If not vaccinated stay home, order in, be af ** king patient

If you have not yet received at least one vaccination and have waited two weeks after that to resume more normal activities, you should not resume those activities as if we were all out of the woods and you have nothing to fear – I don’t care how young or invincible you think you are.
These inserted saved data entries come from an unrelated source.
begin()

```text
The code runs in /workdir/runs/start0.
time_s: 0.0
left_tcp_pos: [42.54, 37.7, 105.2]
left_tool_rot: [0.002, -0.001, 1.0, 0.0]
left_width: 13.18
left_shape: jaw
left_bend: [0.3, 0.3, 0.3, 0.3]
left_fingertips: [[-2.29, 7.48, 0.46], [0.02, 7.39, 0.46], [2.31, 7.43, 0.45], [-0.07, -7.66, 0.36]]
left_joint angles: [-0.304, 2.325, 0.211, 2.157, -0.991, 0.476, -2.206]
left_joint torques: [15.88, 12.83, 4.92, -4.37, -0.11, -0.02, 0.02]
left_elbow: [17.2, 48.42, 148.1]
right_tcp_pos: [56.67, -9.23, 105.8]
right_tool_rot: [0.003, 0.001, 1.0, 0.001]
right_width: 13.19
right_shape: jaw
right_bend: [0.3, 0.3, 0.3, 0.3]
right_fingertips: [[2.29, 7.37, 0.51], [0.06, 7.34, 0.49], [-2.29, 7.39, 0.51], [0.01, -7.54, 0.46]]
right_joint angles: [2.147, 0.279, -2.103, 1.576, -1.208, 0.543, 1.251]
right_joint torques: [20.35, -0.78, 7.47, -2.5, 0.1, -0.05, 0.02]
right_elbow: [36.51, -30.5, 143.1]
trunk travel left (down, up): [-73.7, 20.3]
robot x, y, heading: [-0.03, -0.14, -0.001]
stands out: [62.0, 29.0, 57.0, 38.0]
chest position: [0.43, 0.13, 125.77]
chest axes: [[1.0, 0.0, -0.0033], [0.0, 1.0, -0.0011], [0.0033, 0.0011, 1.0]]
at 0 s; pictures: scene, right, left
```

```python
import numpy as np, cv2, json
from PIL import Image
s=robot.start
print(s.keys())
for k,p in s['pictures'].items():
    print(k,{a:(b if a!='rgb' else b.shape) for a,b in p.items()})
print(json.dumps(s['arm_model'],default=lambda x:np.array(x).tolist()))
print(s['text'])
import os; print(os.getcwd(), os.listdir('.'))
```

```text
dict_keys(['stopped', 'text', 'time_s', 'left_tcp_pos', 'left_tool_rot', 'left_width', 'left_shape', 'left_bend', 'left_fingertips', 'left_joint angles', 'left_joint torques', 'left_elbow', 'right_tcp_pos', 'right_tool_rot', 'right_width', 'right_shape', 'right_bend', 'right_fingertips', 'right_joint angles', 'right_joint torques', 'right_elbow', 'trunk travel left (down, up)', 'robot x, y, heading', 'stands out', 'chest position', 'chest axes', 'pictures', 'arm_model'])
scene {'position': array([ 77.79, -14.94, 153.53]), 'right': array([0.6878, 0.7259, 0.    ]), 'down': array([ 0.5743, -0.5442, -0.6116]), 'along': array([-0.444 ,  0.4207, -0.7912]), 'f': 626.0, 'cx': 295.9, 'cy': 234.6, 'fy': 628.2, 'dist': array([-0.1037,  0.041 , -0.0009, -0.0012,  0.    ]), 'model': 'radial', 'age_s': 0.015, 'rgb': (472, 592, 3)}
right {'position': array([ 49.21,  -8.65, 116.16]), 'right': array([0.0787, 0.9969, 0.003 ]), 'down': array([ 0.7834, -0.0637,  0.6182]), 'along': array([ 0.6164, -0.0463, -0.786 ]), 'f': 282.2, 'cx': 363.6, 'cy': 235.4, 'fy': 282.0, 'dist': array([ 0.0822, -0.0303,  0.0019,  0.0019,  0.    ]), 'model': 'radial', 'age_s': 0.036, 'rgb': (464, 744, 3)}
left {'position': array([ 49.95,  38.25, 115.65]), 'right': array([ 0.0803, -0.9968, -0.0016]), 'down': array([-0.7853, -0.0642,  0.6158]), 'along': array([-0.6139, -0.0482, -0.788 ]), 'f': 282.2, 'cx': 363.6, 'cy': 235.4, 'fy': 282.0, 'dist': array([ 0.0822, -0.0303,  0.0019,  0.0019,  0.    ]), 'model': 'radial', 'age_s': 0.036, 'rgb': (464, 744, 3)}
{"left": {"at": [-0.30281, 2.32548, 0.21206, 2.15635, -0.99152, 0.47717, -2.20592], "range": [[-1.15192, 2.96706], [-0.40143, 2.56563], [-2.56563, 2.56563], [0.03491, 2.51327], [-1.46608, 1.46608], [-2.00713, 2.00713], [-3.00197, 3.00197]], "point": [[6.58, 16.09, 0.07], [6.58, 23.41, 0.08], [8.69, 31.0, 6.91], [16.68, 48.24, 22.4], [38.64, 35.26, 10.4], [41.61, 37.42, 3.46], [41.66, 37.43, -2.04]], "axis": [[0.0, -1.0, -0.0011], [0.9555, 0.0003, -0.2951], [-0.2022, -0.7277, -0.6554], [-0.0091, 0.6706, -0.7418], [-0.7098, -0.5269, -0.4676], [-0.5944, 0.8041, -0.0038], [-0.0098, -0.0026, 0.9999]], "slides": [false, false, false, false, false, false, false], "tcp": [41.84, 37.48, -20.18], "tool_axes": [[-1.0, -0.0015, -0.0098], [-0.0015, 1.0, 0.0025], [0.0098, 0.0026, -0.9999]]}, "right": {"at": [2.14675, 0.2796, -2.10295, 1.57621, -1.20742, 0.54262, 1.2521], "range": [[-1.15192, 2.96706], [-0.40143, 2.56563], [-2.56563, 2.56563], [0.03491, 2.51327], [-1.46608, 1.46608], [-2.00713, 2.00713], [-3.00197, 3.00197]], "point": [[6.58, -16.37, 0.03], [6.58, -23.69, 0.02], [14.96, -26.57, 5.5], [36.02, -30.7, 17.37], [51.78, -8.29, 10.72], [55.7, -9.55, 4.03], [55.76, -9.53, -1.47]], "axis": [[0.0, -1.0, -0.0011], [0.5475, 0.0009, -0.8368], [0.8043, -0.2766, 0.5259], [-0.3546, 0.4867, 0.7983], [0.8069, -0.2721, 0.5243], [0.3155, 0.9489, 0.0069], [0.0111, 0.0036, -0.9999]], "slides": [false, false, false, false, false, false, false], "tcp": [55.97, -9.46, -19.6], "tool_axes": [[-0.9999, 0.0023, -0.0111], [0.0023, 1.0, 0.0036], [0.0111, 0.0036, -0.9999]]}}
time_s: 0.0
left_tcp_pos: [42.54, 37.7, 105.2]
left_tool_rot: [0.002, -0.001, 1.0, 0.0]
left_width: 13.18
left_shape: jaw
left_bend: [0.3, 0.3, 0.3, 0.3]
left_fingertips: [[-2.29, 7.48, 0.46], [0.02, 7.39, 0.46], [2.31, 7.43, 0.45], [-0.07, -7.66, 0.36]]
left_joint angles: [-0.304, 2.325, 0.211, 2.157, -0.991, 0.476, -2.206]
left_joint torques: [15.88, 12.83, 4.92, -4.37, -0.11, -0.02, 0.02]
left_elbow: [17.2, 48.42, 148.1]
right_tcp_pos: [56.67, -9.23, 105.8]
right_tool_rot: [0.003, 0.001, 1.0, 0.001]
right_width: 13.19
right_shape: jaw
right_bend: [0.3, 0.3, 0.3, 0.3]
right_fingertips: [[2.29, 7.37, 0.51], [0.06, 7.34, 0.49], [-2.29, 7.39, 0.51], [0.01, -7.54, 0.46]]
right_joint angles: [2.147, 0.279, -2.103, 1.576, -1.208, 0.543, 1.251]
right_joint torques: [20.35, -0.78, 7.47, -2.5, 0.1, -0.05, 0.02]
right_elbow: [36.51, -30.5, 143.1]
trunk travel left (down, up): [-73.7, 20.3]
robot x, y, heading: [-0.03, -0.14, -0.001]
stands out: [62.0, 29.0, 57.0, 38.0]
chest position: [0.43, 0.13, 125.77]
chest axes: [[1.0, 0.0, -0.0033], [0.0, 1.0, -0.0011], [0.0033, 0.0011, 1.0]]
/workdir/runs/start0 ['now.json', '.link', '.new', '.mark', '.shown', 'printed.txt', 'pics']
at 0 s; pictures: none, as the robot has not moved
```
We are in the middle of a make-or-break moment for the Bay Area and for California, and possibly one of the most dangerous moments of the pandemic for people who feel unconcerned and arrogant about the state of affairs and their relative risks. It’s spring, bars and restaurants are doing more business than they have in many months, and there is still just as much COVID around us as in the sunny months of October just before the holiday wave and in the nervous early days of the pandemic last spring. The number of cases remains low in San Francisco, this is true, but also people are no longer being tested on a regular basis and are feeling less paranoid – and hospital admissions in the Bay Area have basically leveled off, rising 5% on Monday. People still get sick. The variants are taking over. And there’s nothing really stopping California from having another swell or surge in new cases, except people who wear masks and don’t get together indoors until they get their vaccinations shots.

Half of San Franciscans could enjoy a little more freedom in the coming weeks – as of Tuesday, 50% of the city reportedly had received at least one dose of vaccine, or the single-dose Johnson & Johnson vaccine. Hopefully that includes anyone who has to work outside the home. That’s great news, but it still doesn’t boil down to herd immunity – and there is still a lack of clarity about how well the vaccines are performing against the P.1 “Brazilian” variety, or the newly spreading “Indian” variety just now. was identified in the Bay Area.

But with Governor Gavin Newsom’s big announcement Tuesday of California’s “full” opening to business by June 15, many of you may feel psychologically that the worst days are behind us.

Everything can change, and people can still die, and Bay Area infectious disease experts warn that being at home doesn’t mean you can celebrate if you haven’t gotten a vaccine.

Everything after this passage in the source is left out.